C.                 Les engagements

[28]           TearLab s’est engagée à payer les dommages-intérêts subis par la défenderesse, concernant le système i-Pen, s’il s’avérait que l’injonction provisoire faisant l’objet de la présente requête a été accordée à tort. TearLab se conformera à une ordonnance concernant les dommages causés par la délivrance de l’injonction demandée.

[29]           La défenderesse s’est engagée à tenir des registres de ventes de tous les i-Pen et des capteurs à usage unique jusqu’à la résolution définitive du présent litige, afin de faciliter la détermination des dommages subis par TearLab si elle obtient finalement gain de cause.

V.                ANALYSE

[30]           Il est acquis en matière jurisprudentielle que dans RJR -- MacDonald, précité, la Cour suprême du Canada a approuvé le critère qui s’applique à une injonction provisoire ou interlocutoire, comme l’énonce la Chambre des Lords dans l’arrêt American Cyanamid Co v Ethicon Ltd, [1975] RPC 513 [American Cyanamid]. Cela signifie que TearLab doit démontrer :

a)      qu’il existe une question sérieuse à juger;

b)      qu’elle subira un préjudice irréparable si l’injonction n’est pas accordée;

c)      que la prépondérance des inconvénients favorise l’octroi d’une injonction.

[31]           Il est également bien établi que ces facteurs sont liés et qu’ils ne doivent pas être examinés séparément. Voir la décision Movel Restaurants Ltd. c. E.A.T. at Le Marché Inc., [1994] ACF no 1950 (1re inst.), au paragraphe 9.

[32]           S’agissant d’une injonction provisoire, la partie requérante doit également établir qu’il existe une urgence suffisante pour justifier une injonction. Voir la décision Les laboratoires servier c. Apotex inc., 2006 CF 1443, au paragraphe 17.

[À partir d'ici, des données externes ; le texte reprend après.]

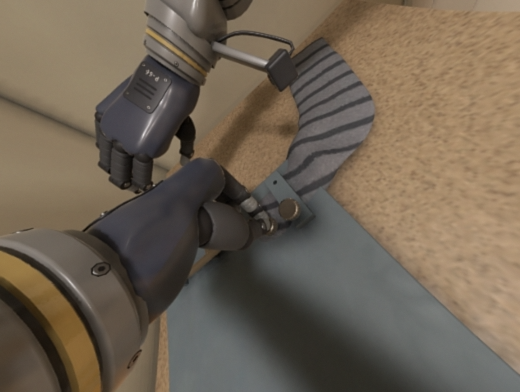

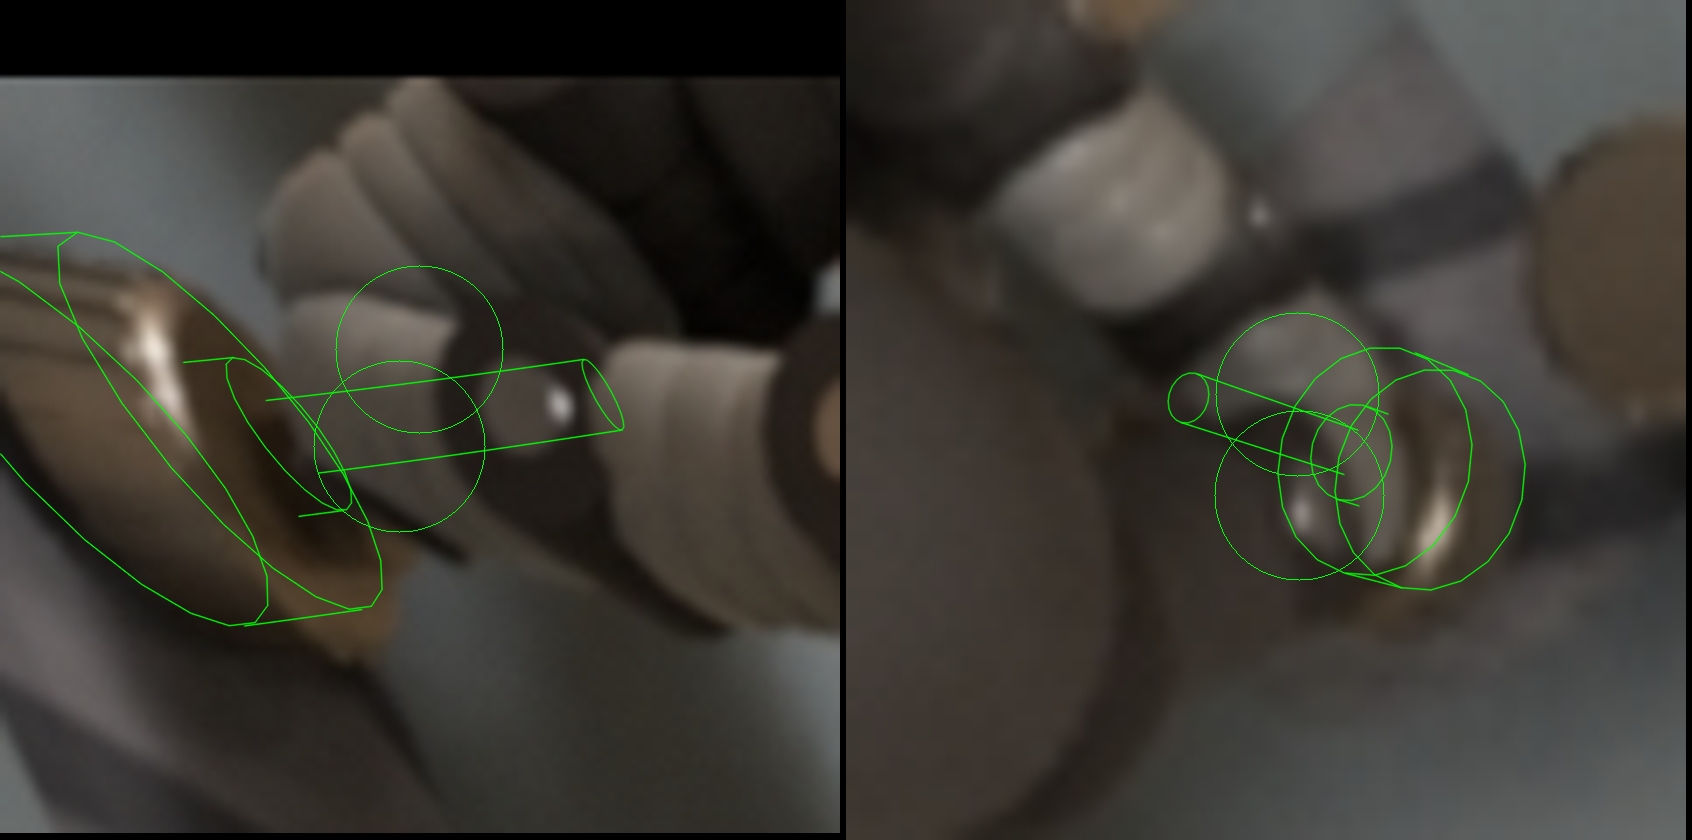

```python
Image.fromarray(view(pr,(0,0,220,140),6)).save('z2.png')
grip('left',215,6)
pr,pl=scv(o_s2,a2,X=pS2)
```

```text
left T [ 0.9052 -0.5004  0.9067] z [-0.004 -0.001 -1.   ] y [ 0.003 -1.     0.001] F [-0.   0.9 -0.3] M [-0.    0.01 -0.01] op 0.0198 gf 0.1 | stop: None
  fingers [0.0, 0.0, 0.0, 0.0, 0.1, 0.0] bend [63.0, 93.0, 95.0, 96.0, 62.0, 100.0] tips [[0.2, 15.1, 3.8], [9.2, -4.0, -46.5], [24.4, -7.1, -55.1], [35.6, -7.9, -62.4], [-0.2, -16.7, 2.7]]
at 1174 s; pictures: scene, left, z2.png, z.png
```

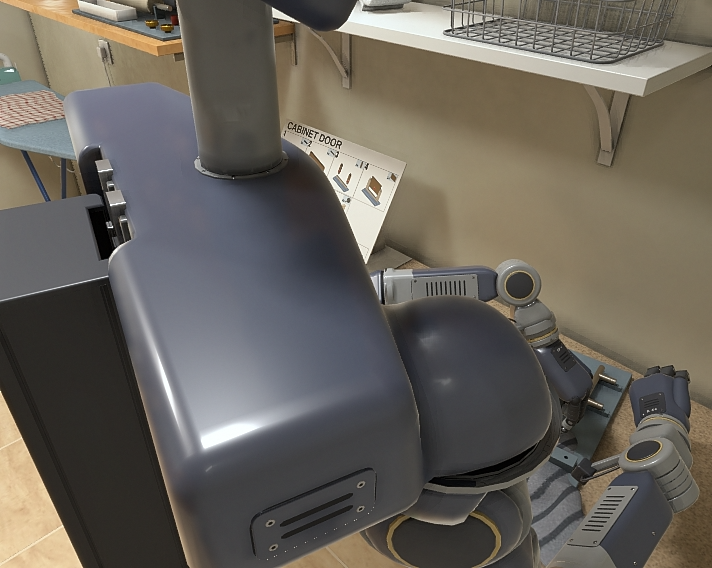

[33]           Concernant l’urgence et la question sérieuse, la position de TearLab est à tout le moins discutable, mais, à mon avis, TearLab n’a pas établi de préjudice irréparable ni la prépondérance des inconvénients selon le critère de l’arrêt RJR -- MacDonald et la jurisprudence régissant la Cour.

[34]           TearLab doit convaincre la Cour qu’elle subira un préjudice irréparable pendant l’intervalle pour lequel l’injonction est demandée. Comme le mentionne la défenderesse, les témoignages par affidavit produits par TearLab ne se rapportent pas directement à cette période et ne sont pas présentés par des personnes qualifiées pour convaincre la Cour que le préjudice que craint TearLab ne peut pas faire l’objet d’une indemnisation par l’octroi de dommages-intérêts.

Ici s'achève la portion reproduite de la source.